Run the Numbers – Inside Grab: How a Super App Transformed Southeast Asia
Host: CJ Gustafson
Guest: Peter Oey, CFO of Grab
Date: February 20, 2025
Episode Overview
This episode dives deep into the business model and meteoric rise of Grab, Southeast Asia’s leading super app, with its CFO, Peter Oey. Host CJ Gustafson explores how Grab has evolved from a ride-hailing startup in Malaysia to a multifaceted platform offering everything from transport to financial services. They discuss why the super app model has thrived in Southeast Asia, the challenges (and impossibility) of replicating it in the West, the “layer cake” strategy of fintech, cross-selling in Grab’s ecosystem, and Southeast Asia’s untapped potential as a global tech hub. The conversation is practical, energetic, and full of actionable insights for operators and founders interested in international expansion, business models, and fintech.
Key Discussion Points & Insights
1. Origins and Evolution of Grab
- Solving for Safety: Grab started 13 years ago in Kuala Lumpur, Malaysia, initially to make transportation safer—especially for women—where taxis and public transport felt risky ([06:32-08:30]).
- Ride-Hailing to Super App: After six years of focusing purely on ride-hailing (often competing with Uber), Grab’s acquisition of Uber’s Southeast Asian operations became the turning point ([00:00], [10:14]). It allowed consolidation under a single tech stack, opening the door to food delivery (GrabFood) and, eventually, a suite of other services.
“Scale is really important because it drives efficiency. …We didn’t build different tech stacks — to drive this efficiency and leverage, we just added more products into this particular app that we have, the multi apps. So you have mini apps within an app.”
— Peter Oey ([10:14])
- Super App Defined: Grab today includes ride-hailing (cars, bikes, party buses, shuttles), delivery (food, groceries, pharmacy, courier), digital payments (GrabPay), insurance, lending, and banking—all in one app.
“[Think] Uber plus DoorDash plus PayPal plus SoFi, kind of all in one app, right?
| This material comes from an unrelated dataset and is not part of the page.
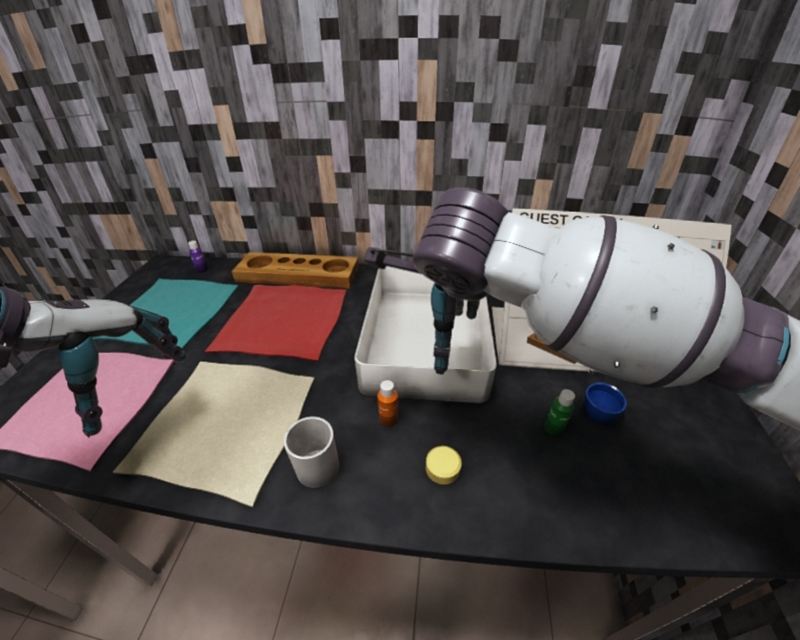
Not four apps, all in one.”
— Peter Oey ([09:12])
2. Why the Super App Model Works in Southeast Asia
-
Localization: Success comes from methodical, city-by-city adaptation to local needs, contrasting to the more global, cookie-cutter approach of Western peers ([11:44]).
-
Scale & Impact:
- 8 countries, 700 cities
- 6 million drivers, 6 million merchants
- 42 million monthly transacting users, ~10 million transactions daily ([13:41])
-
Demographics:
- Southeast Asia population: 660 million—half under 30 years old ([14:14])
- Mobile-first mindset: Most users skipped the PC/web phase, jumping directly to smartphones.
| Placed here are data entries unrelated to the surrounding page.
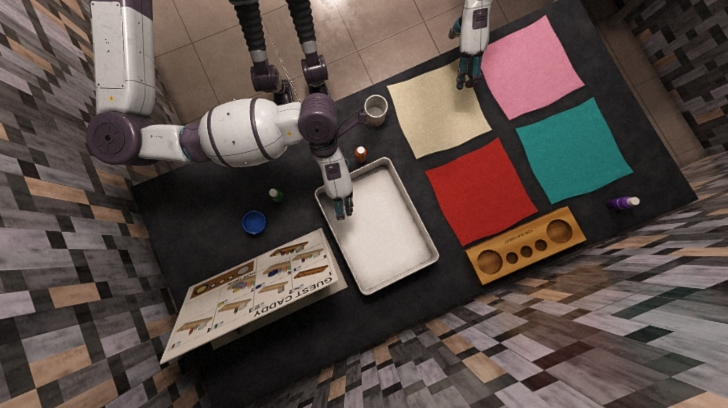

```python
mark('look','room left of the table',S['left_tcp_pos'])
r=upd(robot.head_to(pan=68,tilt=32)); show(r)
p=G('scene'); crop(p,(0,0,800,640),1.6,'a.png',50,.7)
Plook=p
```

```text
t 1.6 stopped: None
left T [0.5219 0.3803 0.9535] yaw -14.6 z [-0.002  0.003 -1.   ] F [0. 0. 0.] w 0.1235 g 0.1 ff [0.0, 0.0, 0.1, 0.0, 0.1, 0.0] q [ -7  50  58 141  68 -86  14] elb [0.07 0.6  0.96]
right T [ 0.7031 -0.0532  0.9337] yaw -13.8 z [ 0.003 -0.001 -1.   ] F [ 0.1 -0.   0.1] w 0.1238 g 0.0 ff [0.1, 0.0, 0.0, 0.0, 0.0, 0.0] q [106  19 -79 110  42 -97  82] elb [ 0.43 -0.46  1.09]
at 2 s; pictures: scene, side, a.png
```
“Half of Southeast Asian population [is] under the age of 30. …They’re actually quite digital savvy…People just lived on phones from the get go.”
— Peter Oey ([14:27])
- Behavioral Contrast with the West:
Western consumers are used to fragmented, single-function apps and have entrenched web/PC/mobile habits, making supersized consolidation much harder ([16:02]).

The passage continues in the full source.